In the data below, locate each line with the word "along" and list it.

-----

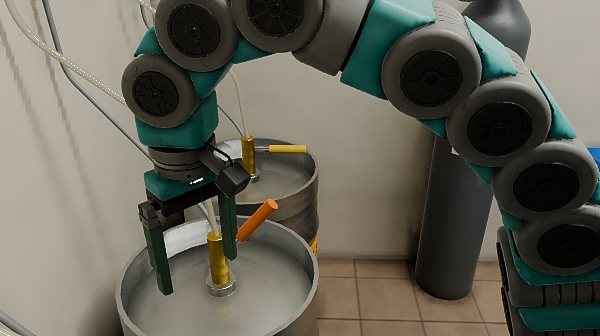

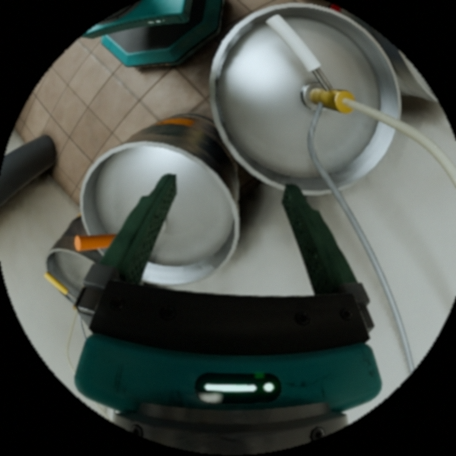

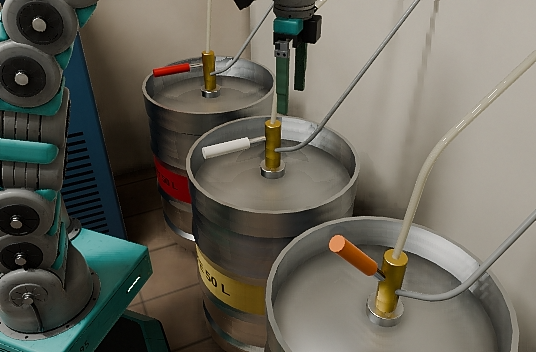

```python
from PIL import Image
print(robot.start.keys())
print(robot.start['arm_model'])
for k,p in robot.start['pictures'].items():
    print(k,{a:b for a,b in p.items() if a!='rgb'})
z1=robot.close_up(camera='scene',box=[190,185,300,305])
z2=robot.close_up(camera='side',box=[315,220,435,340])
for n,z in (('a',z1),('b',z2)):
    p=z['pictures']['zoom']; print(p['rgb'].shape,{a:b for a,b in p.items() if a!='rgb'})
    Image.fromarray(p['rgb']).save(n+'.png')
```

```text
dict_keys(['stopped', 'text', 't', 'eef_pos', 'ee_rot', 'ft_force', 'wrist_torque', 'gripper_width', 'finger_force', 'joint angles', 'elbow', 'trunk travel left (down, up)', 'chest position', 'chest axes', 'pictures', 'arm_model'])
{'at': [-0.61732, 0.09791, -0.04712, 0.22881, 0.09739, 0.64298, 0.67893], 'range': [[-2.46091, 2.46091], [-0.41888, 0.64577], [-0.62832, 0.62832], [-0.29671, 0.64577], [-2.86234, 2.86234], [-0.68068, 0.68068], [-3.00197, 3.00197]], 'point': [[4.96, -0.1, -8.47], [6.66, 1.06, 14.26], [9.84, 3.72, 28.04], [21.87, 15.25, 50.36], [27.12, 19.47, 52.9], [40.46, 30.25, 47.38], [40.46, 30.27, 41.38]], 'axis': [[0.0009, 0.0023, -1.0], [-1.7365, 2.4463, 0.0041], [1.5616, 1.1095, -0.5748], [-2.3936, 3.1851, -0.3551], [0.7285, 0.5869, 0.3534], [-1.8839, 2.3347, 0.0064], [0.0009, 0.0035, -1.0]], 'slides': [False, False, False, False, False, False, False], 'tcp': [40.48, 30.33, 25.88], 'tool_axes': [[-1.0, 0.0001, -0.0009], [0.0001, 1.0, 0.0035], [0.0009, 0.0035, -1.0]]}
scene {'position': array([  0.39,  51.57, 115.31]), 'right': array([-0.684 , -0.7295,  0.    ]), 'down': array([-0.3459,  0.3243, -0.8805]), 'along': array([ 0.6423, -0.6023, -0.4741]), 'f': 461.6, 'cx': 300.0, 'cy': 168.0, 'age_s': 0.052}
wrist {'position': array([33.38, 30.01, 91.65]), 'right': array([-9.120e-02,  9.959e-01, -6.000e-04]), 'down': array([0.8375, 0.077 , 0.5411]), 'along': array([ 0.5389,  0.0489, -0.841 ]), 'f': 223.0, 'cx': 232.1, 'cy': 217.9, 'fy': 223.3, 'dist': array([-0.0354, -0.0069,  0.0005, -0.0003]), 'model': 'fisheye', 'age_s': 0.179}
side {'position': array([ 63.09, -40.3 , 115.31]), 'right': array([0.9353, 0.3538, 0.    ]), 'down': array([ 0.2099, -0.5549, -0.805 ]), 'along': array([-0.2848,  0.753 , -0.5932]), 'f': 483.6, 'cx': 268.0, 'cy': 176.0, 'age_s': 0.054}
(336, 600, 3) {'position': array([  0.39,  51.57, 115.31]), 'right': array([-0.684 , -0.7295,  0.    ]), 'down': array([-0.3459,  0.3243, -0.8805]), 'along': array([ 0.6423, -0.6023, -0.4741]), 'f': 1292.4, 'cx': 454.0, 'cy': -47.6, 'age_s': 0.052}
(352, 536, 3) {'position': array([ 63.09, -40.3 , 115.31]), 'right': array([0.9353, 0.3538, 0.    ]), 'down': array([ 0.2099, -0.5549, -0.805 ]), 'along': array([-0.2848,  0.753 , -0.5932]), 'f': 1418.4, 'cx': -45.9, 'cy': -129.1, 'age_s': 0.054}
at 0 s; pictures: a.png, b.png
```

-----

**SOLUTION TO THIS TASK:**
scene {'position': array([  0.39,  51.57, 115.31]), 'right': array([-0.684 , -0.7295,  0.    ]), 'down': array([-0.3459,  0.3243, -0.8805]), 'along': array([ 0.6423, -0.6023, -0.4741]), 'f': 461.6, 'cx': 300.0, 'cy': 168.0, 'age_s': 0.052}
wrist {'position': array([33.38, 30.01, 91.65]), 'right': array([-9.120e-02,  9.959e-01, -6.000e-04]), 'down': array([0.8375, 0.077 , 0.5411]), 'along': array([ 0.5389,  0.0489, -0.841 ]), 'f': 223.0, 'cx': 232.1, 'cy': 217.9, 'fy': 223.3, 'dist': array([-0.0354, -0.0069,  0.0005, -0.0003]), 'model': 'fisheye', 'age_s': 0.179}
side {'position': array([ 63.09, -40.3 , 115.31]), 'right': array([0.9353, 0.3538, 0.    ]), 'down': array([ 0.2099, -0.5549, -0.805 ]), 'along': array([-0.2848,  0.753 , -0.5932]), 'f': 483.6, 'cx': 268.0, 'cy': 176.0, 'age_s': 0.054}
(336, 600, 3) {'position': array([  0.39,  51.57, 115.31]), 'right': array([-0.684 , -0.7295,  0.    ]), 'down': array([-0.3459,  0.3243, -0.8805]), 'along': array([ 0.6423, -0.6023, -0.4741]), 'f': 1292.4, 'cx': 454.0, 'cy': -47.6, 'age_s': 0.052}
(352, 536, 3) {'position': array([ 63.09, -40.3 , 115.31]), 'right': array([0.9353, 0.3538, 0.    ]), 'down': array([ 0.2099, -0.5549, -0.805 ]), 'along': array([-0.2848,  0.753 , -0.5932]), 'f': 1418.4, 'cx': -45.9, 'cy': -129.1, 'age_s': 0.054}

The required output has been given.